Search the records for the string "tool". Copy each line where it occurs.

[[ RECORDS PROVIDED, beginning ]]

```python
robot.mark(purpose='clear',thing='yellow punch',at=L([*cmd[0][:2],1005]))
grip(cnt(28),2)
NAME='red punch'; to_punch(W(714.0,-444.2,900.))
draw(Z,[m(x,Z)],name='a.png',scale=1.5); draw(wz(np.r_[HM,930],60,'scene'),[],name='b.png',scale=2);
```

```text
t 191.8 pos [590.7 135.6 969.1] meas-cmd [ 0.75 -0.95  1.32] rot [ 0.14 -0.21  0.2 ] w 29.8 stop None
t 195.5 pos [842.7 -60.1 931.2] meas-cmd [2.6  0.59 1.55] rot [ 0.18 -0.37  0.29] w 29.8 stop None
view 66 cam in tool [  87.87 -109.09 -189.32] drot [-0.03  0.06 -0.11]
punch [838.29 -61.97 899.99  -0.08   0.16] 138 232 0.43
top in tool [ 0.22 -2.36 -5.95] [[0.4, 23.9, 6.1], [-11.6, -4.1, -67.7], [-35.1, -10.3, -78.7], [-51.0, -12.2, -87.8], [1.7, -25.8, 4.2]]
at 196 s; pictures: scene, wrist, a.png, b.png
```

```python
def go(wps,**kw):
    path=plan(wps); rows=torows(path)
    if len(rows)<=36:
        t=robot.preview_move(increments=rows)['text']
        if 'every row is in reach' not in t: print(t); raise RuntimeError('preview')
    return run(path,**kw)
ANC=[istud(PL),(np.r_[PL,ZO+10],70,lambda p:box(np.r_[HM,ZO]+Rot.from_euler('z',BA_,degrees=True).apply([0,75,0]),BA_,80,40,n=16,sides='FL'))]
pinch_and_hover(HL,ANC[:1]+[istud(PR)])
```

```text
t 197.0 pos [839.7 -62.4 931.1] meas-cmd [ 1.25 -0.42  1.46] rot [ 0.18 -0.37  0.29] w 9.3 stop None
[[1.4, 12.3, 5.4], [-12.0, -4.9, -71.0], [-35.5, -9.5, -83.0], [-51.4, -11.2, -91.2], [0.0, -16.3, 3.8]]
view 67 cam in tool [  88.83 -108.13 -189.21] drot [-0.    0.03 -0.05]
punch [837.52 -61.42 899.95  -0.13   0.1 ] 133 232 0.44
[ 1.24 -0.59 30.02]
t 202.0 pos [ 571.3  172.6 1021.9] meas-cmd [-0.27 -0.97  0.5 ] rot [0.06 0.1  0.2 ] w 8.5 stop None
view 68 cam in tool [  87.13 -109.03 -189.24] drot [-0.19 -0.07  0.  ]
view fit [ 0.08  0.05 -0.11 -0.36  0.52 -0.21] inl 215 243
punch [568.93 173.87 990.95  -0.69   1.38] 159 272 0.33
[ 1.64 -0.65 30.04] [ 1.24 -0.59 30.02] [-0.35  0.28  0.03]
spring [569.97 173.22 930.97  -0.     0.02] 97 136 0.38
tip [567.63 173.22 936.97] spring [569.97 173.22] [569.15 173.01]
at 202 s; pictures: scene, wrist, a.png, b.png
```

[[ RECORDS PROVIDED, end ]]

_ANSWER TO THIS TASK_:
view 66 cam in tool [  87.87 -109.09 -189.32] drot [-0.03  0.06 -0.11]
top in tool [ 0.22 -2.36 -5.95] [[0.4, 23.9, 6.1], [-11.6, -4.1, -67.7], [-35.1, -10.3, -78.7], [-51.0, -12.2, -87.8], [1.7, -25.8, 4.2]]
view 67 cam in tool [  88.83 -108.13 -189.21] drot [-0.    0.03 -0.05]
view 68 cam in tool [  87.13 -109.03 -189.24] drot [-0.19 -0.07  0.  ]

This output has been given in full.